He seemed to plead with her now. “I don’t have enough men, can’t you see that? Perhaps they’d wait until dark, perhaps we’d get that far. But as soon a
s night falls we’ll be slaughtered.”
It surpassed her, simply carried her along—in some clenched part of herself she registered surprise, a faint grace-note of wonder as it happened.
“No,” she told Sawhey, “I can fix that. Those people aren’t going to touch us.”
Later, playing it back in her mind, she found that whole blocks of memory had been lost to her. She couldn’t recall getting her daypack from the Mazda, nor stepping into the open away from the trucks, away from the thin, sheltering line of soldiers. There must have been an exchange, an understanding of sorts, because she started down the road with a vague sense of assurance, a mental imprint of their rifles coming to bear. Then it was all jump cuts and pieces of things, fragments spliced one after another—the awful heat, the scything birdsong in the bush, her nausea and a sharp copper taste in her mouth. How the sun threw orange shafts of light across the road, shadow and light alternating like flattened stairs, and how the rebels fell silent when they saw her coming. Like a switch had been thrown, that sudden, then her despair when they rallied and started in again, howling, obscenely urging her on.
At a certain point she lost the sense of her feet touching the ground. Things went away, spinning off as if gravity had lost its hold—mainly it was about not showing fear at precisely those moments when you were most afraid. Eyes, mouth, voice, strict control of the pressure points, because fear was a tacit form of consent. She was close enough now to see the lumps in their skin, the juju bundles they’d sewn into themselves. They wore rags and tatters of clothes but fairly bristled with weapons; they were boys, teenagers most of them, red-eyed, heads swiveling as they drifted toward the gate. Giggling, clearly messed up on something. Several pointed their guns at her and laughed.

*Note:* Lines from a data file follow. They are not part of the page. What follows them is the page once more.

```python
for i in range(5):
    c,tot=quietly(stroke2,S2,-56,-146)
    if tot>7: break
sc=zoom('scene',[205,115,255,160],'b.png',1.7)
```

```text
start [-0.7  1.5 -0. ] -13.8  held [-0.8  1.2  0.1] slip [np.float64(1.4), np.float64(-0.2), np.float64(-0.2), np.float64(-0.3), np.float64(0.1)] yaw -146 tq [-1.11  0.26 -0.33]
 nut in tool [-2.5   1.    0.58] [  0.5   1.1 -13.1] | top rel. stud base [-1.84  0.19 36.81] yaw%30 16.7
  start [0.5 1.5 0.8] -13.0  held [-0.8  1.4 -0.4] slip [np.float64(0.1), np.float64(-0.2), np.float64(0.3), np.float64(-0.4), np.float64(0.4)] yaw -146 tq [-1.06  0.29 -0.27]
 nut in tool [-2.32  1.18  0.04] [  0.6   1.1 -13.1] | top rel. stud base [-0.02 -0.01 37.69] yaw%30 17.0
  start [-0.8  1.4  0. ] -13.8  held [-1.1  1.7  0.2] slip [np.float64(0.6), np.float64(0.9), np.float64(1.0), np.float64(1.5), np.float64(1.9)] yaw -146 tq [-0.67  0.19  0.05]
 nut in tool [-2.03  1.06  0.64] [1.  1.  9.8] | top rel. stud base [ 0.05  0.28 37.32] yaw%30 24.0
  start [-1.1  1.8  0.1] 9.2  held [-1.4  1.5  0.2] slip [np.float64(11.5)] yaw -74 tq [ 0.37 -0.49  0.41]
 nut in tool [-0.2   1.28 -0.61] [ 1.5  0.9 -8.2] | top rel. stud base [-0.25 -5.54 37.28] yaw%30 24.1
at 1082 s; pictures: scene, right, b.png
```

She stopped on a line even with the two stone portals. “Who’s the head man,” she called in a neutral voice, pitching it between request and command.
There was more laughter. “You a long way from home,” a voice answered.
“Sure, padi. But don’t you know I’m trying hard to get back there.”
The youth who’d spoken waved down the road with his gun. He was tall and gaunt, bare-chested, his thin Fullah face edged with decorative scars. Bandoliers wreathed his body like a fashion statement—gangsta, that was the style they aspired to. Tupac Shakur was their Haile Selassie.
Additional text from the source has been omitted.